И смех, и грех, и карнавал

К проблеме художественного насилия у Квентина Тарантино и Мартина Макдоны.

Фрагмент из Босха, вероятно отсылающий к сатирическому тексту «Корабль дураков» немецкого гуманиста Себастьяна Бранта
Фрагмент из Босха, вероятно отсылающий к сатирическому тексту «Корабль дураков» немецкого гуманиста Себастьяна Бранта

Тарантино нередко упрекают в избыточности насилия в кадре и излишнем натурализме его изобразительных методов. Справедливы ли эти инсинуации? На мой взгляд – едва ли.

Напротив, чаще всего насилие у американца гротескное, трешовое, игровое, пародийное, сверхпафосное, театрализованное, вычурное, порой мультяшное (не только в аниме вставках) и т.д. Понятно, что все это далеко как от натурализма, так и т.н. «чернухи». Кроме того, «Чернуха» как некий набор стилистических клише или эстетическое направление или даже жанр, в моем понимании, несовместима с рофлом, стебом, несерьезностью, анекдотичностью и, главное, с весельем.
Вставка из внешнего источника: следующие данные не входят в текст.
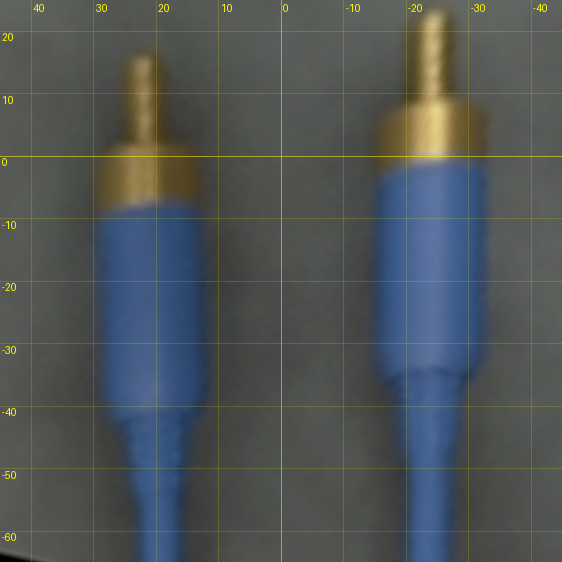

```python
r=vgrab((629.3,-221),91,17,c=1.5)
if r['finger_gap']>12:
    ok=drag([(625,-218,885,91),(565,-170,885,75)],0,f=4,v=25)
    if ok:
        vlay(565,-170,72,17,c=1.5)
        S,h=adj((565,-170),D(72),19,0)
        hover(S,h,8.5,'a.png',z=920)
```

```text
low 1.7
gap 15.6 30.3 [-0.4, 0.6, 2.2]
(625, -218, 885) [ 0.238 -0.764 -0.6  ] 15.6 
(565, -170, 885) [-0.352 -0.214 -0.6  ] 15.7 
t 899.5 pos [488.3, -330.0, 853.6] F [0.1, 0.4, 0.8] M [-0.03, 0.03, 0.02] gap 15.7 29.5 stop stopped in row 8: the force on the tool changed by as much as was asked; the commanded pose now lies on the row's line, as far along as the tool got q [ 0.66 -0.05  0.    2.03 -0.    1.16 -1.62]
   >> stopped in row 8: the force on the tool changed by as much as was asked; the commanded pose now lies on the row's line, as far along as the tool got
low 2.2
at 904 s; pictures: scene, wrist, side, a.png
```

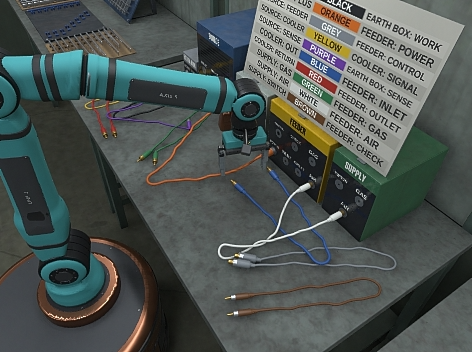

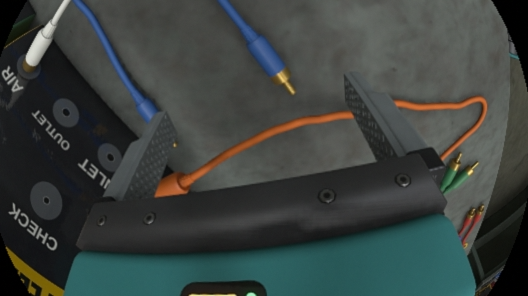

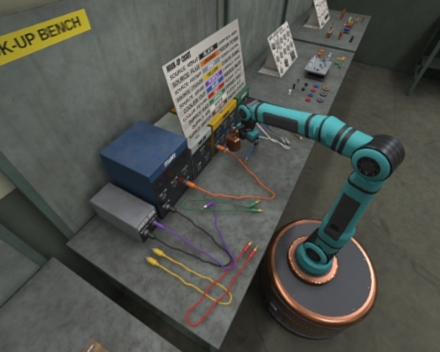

Так, морлфагская агитка «Реквием по мечте» - это бездарная, унылая, да к тому же неубедительная чернуха, что называется, «в себе». А вот хулиганский «На игле» – кино веселое, трагическое, яростное, задорное, смешное и грустное одновременно. В нем есть место как глубочайшей экзистенциональной проблематике, так и самому грязному сортиру в Шотландии; как явному антинарк посылу, так и признанию убогости и тупости трезвой жизни рядового потребителя. Короче, явно не «чернуха», а пестрый фейреверк смыслов, проблем и тропов.

Вот и у Тарантино весельем, рофлом и угаром сочится абсолютно любая сцена, не исключая и самые жестокие, и самые трагические. Это-то и вызывает негодование той части «народа», которая привыкла к отвратительно фальшивой по сути, но «крайне серьезной» по подаче тв-чернухе (прямиком из 90-х и во многом про них), с одной стороны, и старым добрым трогательно-невинно-наивным советским комедиям, – с другой. Но никак не к смешению высокого и низкого штилей – святого Гайдая и греховного, но, сука, такого увлекательного нтвшного расследования про изнасилования, расчлененку, канибализм или собакоеблю Панина.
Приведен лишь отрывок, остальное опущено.